Given the different types of preferred shares and how they react to interest rate movements, it is important to diversify a preferred share portfolio. There are a number of ways to do this including owning each of the three main types of preferreds (floating, fixed resets, perpetuals) or at least laddering a portfolio of fixed resets whereby the reset dates are spread out as widely as possible. Alternatively, you could offset the specific risks that some preferred shares have with other types of securities in your overall investment portfolio.
Another thing to be aware of with preferred shares is liquidity because the preferred share market is quite small and some prefs in particular have a very limited number of shares outstanding.

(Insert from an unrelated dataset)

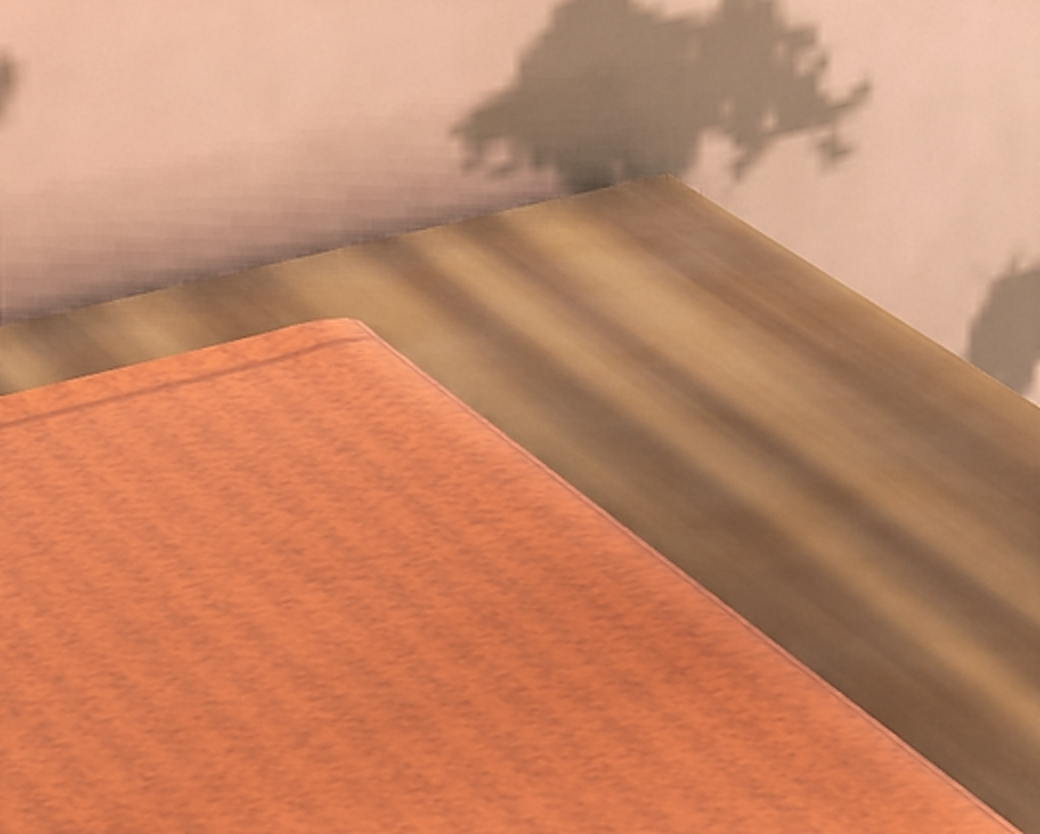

As such, the ability to buy and sell in a timely manner and at a reasonable spread can be a concern.
One final thing to be aware of is that companies can redeem their preferred shares at certain points in time, typically at $25, so if you’re buying a preferred share that trades above this level (usually because the yield is very attractive) there is the potential for capital loss if the shares happen to get redeemed in the future.
So in selecting a preferred share an investor has to be clear that it is the right security type for their portfolio, that they choose the preferred share(s) that have the qualities that match with their return objectives and risk tolerance, that they diversify their preferred shares or overall portfolio such that they are not overexposed to any one interest rate outcome, and that they are aware of the liquidity and the redemption potential of the shares. With those things in mind a preferred share portfolio can play a significant role in an overall investment portfolio – especially for investors seeking exposure to high quality blue chip Canadian companies that pay attractive tax efficient income.